The coagulant dipping process of nitrile latex: investigations of former motion effects and coagulant loss into the dipping compound
Abstract
Coagulant dipping, the process used in thin glove manufacture, involves electrolyte ions diffusing from the surface of a hand-shaped former into latex compound, causing a deposit (wet gel) to accumulate on the former. In this work, two aspects of the process were examined, both experimentally and theoretically. For the experimental work, a commercial nitrile latex was used. The motion of formers through a latex dipping tank is intuitively expected to affect the electrolyte diffusion and hence the wet gel growth. This was investigated at laboratory scale with small glass formers moving in a metre-long dip tank. Former velocities ranged from zero to almost 0.2 m sā1. No effect of former lateral movement on wet gel thickness was observed. One obvious explanation is that most of the coagulant diffusion occurs within the wet gel deposit, which provides protection to the diffusive flux. However, the critical zone is just ahead of the coagulating front, where coagulant is present in the liquid compound at concentrations below the level needed for coagulation. A fluid mechanical model was constructed that assumed a uniform fluid flow along the side face of a rectangular former. The model confirmed that for calcium nitrate, the most commonly used coagulant, the effect of movement is very small. In the second investigation, coagulant leakage into the host latex compound during the dwell time was investigated by taking samples during repeat static dips. This experiment was modelled using diffusion theory, focusing on the critical zone just outside the wet gel at the point of former withdrawal. The model and experiment agreed well, both showing a small but definite coagulant leakage that tended towards a plateau concentration.
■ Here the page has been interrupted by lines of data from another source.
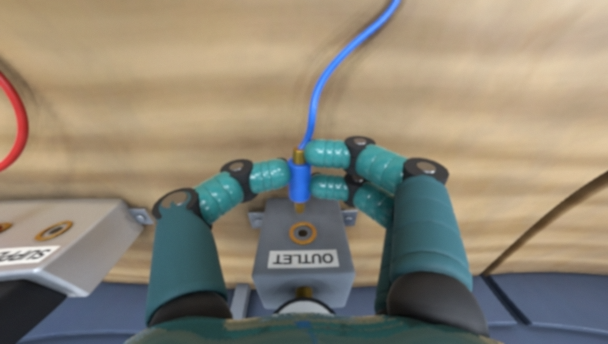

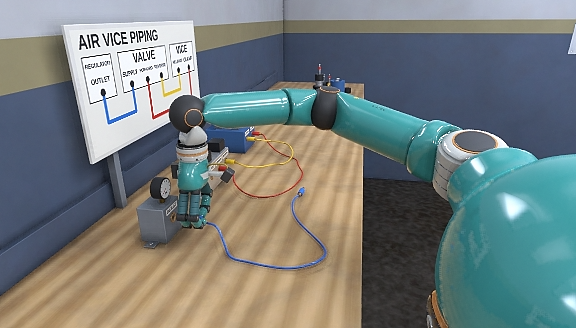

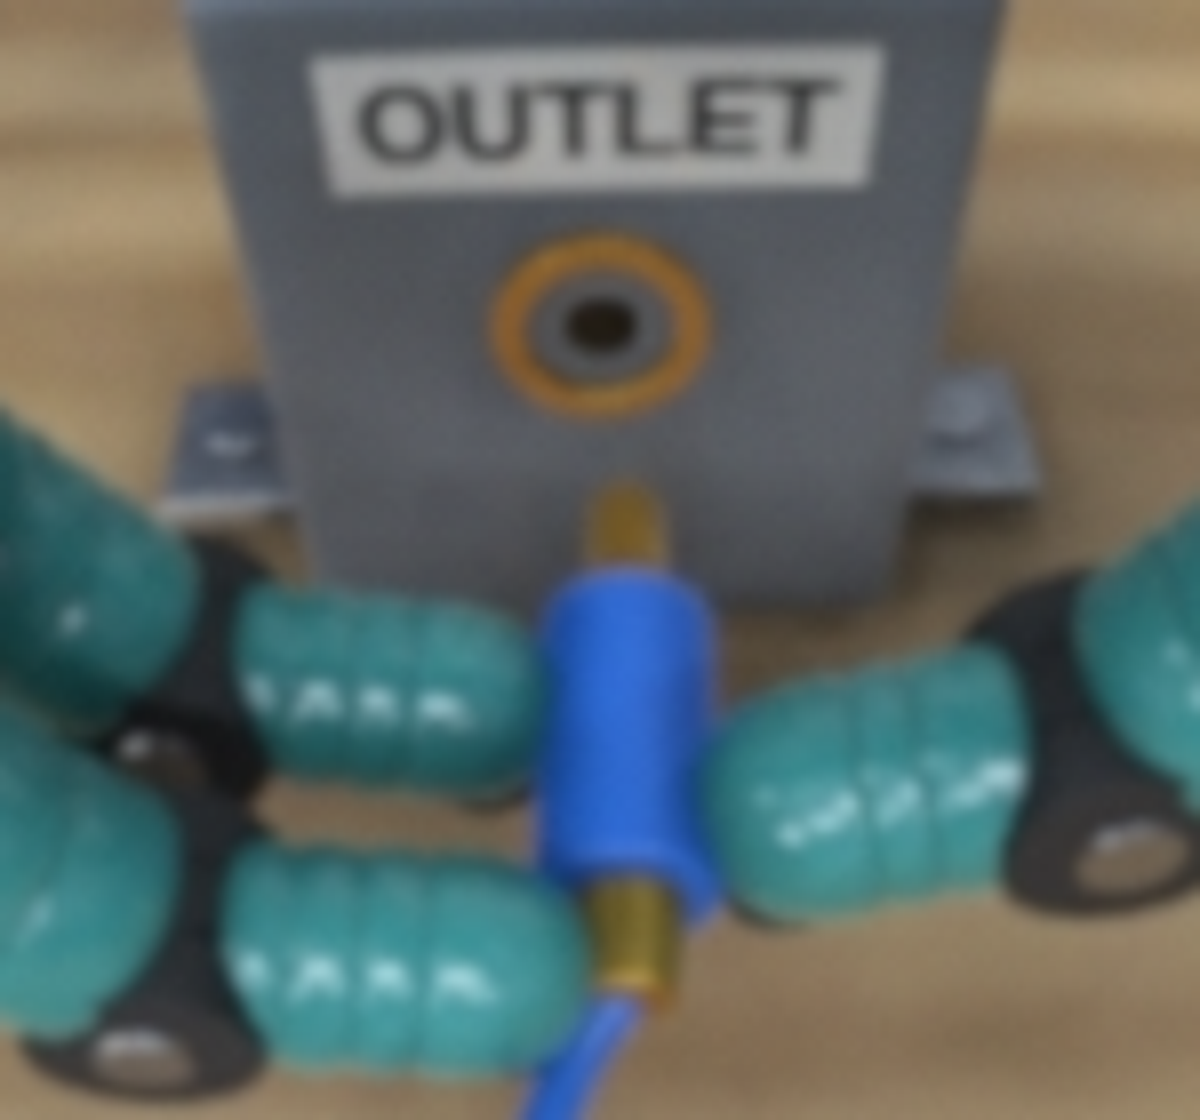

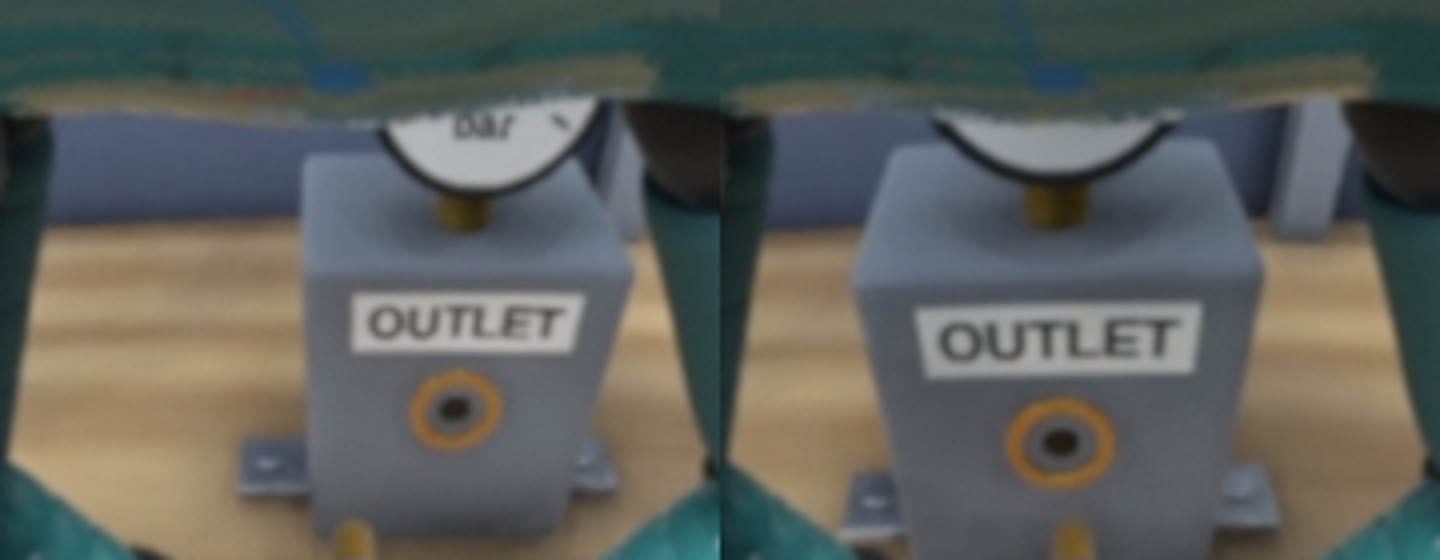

Coagulant leakage from a moving former was also considered, from a theoretical perspective. In this case, the mechanism is advective movement of coagulant from the critical zone into the host compound. In the worst case, where all of this coagulant is swept away, the model suggested that the plateau coagulant concentration could reach an amount that would cause coagulation. Reduced flow in the critical zone (boundary layer) and former shape are factors that would reduce leakage.